Tuesday, April 19, 2011

Will Schuster and Glee lessons


Will Schuster is kind of an anomaly. He’s a late Gen Xer, probably in his early thirties. He’s trying to relive his high school glee days, and relate to millennial kids that he coaches, which sometimes means even acting like a millennial. He dances, looks, and talks like a boy bander, a type of celebrity singer popular when I was in middle school.. Justin Timberlake, anyone? (I just checked. Justin Timberlake was born in 1981, so he’s a Gen X’er too, who’s fanbase was from the generation after him). 

I suddenly realized during our screening that Will represents those people that don’t fit into these perfect millennial cycles Strauss and Howe depict. Sometimes it seems like our whole course is based on the presumption that a millennial generation exists* but I don’t think Will Schuster fits into the Gen Xer status or the millennial status, since he’s a blend of both, and what’s more, he chooses to be this blend. He got agency, acting on his desire to relate to kids and get along with his peers. He doesn’t fit the mold, he makes his own.

On a separate note, Doty’s article criticizes the “easy liberalism” of Glee – that it pretends to be liberal, proposing all the easily accepted ideas of the millennial generation, like racial and sexual diversity, without really going beneath the surface. In the first episode, only Rachel and Fin get their childhood stories told. But Mercedes does bring up the point that she doesn’t want to be “Kelly Rowland,” so at least the show doesn’t always ignore its biases.

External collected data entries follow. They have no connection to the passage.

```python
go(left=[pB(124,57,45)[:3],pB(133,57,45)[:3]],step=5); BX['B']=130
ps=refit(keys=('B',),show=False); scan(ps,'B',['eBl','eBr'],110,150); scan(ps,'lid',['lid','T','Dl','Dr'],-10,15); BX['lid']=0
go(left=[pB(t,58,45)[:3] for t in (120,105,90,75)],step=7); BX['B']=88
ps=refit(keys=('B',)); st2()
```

In season 2 episode 16, I didn’t notice a whole lot of the improvements in letting the marginal characters have more of a voice… but I do think things have changed. Kurt’s story is just as important as Rachel’s, but I hated the scene with the three judges where they discussed gays – it felt too forced, as if the real millennials out there watching Glee don’t understand how to be open to homosexuality unless the program feeds it to them. We’re young, not babies. When TV proposes an issue like sexuality, and then provides the answer, there’s no room for discussion. So I think even though Glee is paying more attention to the lessons in season 2, it did a better job creating dialogue by remaining a little ambiguous in season 1.

*in class we’ve discussed how these cyclical generations cannot be proven and aren’t even relevant sometimes to the real world. Nevertheless, certain trends do appear.